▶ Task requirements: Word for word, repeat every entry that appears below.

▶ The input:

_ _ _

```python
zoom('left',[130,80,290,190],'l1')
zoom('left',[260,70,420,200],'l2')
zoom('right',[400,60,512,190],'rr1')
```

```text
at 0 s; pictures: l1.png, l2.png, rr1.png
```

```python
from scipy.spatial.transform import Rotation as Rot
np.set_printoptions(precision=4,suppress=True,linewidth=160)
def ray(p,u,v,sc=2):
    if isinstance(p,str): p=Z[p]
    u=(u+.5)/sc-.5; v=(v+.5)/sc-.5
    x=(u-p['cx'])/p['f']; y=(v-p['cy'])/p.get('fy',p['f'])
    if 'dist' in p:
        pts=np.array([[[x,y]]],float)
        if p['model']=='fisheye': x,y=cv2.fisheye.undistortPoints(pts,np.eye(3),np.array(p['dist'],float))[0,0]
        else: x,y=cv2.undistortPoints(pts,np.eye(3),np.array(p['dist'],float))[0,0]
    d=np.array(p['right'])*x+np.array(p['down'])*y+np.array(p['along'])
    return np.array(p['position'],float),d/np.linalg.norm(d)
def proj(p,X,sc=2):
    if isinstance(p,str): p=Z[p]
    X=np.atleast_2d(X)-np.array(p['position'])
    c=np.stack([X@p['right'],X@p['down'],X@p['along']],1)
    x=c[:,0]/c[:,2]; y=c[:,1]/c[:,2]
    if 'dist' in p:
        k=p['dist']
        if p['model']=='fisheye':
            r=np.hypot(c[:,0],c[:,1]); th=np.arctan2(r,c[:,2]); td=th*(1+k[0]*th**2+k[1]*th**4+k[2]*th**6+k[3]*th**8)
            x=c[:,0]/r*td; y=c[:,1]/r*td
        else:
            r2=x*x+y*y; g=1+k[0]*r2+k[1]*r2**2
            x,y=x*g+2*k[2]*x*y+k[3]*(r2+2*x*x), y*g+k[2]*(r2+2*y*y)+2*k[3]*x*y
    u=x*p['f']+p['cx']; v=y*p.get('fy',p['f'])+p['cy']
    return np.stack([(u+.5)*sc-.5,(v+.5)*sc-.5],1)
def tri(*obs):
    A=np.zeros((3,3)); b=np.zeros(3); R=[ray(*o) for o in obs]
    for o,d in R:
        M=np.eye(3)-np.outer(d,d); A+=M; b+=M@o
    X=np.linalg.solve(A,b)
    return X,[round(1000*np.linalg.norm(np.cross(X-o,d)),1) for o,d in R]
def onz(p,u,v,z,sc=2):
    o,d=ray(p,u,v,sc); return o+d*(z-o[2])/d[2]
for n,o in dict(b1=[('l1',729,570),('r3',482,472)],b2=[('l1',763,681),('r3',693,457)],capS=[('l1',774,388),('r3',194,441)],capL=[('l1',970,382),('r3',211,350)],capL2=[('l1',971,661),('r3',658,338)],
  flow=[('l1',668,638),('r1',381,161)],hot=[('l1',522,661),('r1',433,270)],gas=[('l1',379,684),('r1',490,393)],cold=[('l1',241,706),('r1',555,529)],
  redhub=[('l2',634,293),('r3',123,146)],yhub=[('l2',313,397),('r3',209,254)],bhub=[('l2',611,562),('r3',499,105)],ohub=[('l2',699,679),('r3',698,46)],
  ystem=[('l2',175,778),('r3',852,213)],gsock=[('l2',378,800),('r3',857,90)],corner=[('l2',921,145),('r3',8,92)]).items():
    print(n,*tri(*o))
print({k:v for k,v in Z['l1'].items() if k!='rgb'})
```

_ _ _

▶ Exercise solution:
```python
zoom('left',[130,80,290,190],'l1')
zoom('left',[260,70,420,200],'l2')
zoom('right',[400,60,512,190],'rr1')
```

```text
at 0 s; pictures: l1.png, l2.png, rr1.png
```

```python
from scipy.spatial.transform import Rotation as Rot
np.set_printoptions(precision=4,suppress=True,linewidth=160)
def ray(p,u,v,sc=2):
    if isinstance(p,str): p=Z[p]
    u=(u+.5)/sc-.5; v=(v+.5)/sc-.5
    x=(u-p['cx'])/p['f']; y=(v-p['cy'])/p.get('fy',p['f'])
    if 'dist' in p:
        pts=np.array([[[x,y]]],float)
        if p['model']=='fisheye': x,y=cv2.fisheye.undistortPoints(pts,np.eye(3),np.array(p['dist'],float))[0,0]
        else: x,y=cv2.undistortPoints(pts,np.eye(3),np.array(p['dist'],float))[0,0]
    d=np.array(p['right'])*x+np.array(p['down'])*y+np.array(p['along'])
    return np.array(p['position'],float),d/np.linalg.norm(d)
def proj(p,X,sc=2):
    if isinstance(p,str): p=Z[p]
    X=np.atleast_2d(X)-np.array(p['position'])
    c=np.stack([X@p['right'],X@p['down'],X@p['along']],1)
    x=c[:,0]/c[:,2]; y=c[:,1]/c[:,2]
    if 'dist' in p:
        k=p['dist']
        if p['model']=='fisheye':
            r=np.hypot(c[:,0],c[:,1]); th=np.arctan2(r,c[:,2]); td=th*(1+k[0]*th**2+k[1]*th**4+k[2]*th**6+k[3]*th**8)
            x=c[:,0]/r*td; y=c[:,1]/r*td
        else:
            r2=x*x+y*y; g=1+k[0]*r2+k[1]*r2**2
            x,y=x*g+2*k[2]*x*y+k[3]*(r2+2*x*x), y*g+k[2]*(r2+2*y*y)+2*k[3]*x*y
    u=x*p['f']+p['cx']; v=y*p.get('fy',p['f'])+p['cy']
    return np.stack([(u+.5)*sc-.5,(v+.5)*sc-.5],1)
def tri(*obs):
    A=np.zeros((3,3)); b=np.zeros(3); R=[ray(*o) for o in obs]
    for o,d in R:
        M=np.eye(3)-np.outer(d,d); A+=M; b+=M@o
    X=np.linalg.solve(A,b)
    return X,[round(1000*np.linalg.norm(np.cross(X-o,d)),1) for o,d in R]
def onz(p,u,v,z,sc=2):
    o,d=ray(p,u,v,sc); return o+d*(z-o[2])/d[2]
for n,o in dict(b1=[('l1',729,570),('r3',482,472)],b2=[('l1',763,681),('r3',693,457)],capS=[('l1',774,388),('r3',194,441)],capL=[('l1',970,382),('r3',211,350)],capL2=[('l1',971,661),('r3',658,338)],
  flow=[('l1',668,638),('r1',381,161)],hot=[('l1',522,661),('r1',433,270)],gas=[('l1',379,684),('r1',490,393)],cold=[('l1',241,706),('r1',555,529)],
  redhub=[('l2',634,293),('r3',123,146)],yhub=[('l2',313,397),('r3',209,254)],bhub=[('l2',611,562),('r3',499,105)],ohub=[('l2',699,679),('r3',698,46)],
  ystem=[('l2',175,778),('r3',852,213)],gsock=[('l2',378,800),('r3',857,90)],corner=[('l2',921,145),('r3',8,92)]).items():
    print(n,*tri(*o))
print({k:v for k,v in Z['l1'].items() if k!='rgb'})
```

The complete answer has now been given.